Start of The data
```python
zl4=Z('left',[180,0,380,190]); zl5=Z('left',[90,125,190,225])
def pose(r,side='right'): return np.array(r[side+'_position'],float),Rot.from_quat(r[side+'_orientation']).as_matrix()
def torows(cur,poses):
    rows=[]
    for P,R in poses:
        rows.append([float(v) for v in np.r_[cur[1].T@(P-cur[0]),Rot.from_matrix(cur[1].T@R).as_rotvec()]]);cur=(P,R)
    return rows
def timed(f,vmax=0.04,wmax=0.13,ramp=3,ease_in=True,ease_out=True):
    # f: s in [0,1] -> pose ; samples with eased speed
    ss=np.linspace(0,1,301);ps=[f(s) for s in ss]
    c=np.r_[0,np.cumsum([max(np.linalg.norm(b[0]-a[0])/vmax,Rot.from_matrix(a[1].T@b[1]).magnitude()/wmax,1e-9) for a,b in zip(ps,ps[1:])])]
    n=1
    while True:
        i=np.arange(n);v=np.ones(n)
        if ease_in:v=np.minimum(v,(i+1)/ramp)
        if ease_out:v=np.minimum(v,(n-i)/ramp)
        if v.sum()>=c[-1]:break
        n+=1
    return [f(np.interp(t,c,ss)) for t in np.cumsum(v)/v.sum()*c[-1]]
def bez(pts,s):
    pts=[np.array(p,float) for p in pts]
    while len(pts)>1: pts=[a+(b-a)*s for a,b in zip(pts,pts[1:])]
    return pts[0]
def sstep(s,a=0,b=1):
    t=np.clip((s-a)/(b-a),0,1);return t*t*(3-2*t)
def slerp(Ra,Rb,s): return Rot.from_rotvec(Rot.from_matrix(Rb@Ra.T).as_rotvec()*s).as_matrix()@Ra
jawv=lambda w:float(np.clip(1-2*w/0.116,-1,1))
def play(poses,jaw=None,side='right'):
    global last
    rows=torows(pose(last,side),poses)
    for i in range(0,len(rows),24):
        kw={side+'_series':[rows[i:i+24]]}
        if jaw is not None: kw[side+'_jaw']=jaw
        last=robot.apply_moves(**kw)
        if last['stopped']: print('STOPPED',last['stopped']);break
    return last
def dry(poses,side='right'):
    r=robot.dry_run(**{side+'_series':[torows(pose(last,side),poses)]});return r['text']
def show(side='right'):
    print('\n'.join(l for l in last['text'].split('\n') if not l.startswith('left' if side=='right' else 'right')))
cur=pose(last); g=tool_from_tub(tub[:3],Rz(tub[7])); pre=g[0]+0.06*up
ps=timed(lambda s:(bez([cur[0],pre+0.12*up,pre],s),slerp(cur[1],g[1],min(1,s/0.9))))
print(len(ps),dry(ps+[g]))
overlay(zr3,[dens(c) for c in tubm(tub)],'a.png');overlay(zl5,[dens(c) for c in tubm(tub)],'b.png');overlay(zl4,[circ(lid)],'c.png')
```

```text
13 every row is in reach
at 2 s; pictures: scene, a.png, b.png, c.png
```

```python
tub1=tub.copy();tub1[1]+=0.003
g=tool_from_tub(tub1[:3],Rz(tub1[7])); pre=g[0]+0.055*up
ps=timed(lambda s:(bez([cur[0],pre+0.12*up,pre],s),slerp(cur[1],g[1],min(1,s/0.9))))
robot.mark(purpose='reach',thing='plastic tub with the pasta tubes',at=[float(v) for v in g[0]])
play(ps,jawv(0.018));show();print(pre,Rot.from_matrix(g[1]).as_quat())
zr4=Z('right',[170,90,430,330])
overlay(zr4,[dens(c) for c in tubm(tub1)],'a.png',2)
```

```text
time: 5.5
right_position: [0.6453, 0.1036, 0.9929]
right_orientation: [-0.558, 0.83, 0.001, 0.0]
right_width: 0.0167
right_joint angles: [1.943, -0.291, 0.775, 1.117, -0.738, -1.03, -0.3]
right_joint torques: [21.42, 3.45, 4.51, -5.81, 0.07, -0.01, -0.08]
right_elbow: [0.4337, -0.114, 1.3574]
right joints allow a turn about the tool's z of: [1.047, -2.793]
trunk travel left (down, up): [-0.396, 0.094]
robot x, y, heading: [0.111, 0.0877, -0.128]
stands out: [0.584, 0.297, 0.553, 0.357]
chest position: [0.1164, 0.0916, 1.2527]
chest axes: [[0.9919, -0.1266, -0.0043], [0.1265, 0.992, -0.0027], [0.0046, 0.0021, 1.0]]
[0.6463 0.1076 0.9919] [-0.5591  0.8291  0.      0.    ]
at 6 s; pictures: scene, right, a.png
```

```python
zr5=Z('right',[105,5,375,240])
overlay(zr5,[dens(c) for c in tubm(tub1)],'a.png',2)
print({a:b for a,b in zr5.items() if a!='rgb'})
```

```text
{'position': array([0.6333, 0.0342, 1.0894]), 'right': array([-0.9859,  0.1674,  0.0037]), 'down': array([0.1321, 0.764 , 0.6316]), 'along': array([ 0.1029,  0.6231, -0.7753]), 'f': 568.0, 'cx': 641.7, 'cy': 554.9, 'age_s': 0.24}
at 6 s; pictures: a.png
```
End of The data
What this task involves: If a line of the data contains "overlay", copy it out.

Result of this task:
overlay(zr3,[dens(c) for c in tubm(tub)],'a.png');overlay(zl5,[dens(c) for c in tubm(tub)],'b.png');overlay(zl4,[circ(lid)],'c.png')
overlay(zr4,[dens(c) for c in tubm(tub1)],'a.png',2)
overlay(zr5,[dens(c) for c in tubm(tub1)],'a.png',2)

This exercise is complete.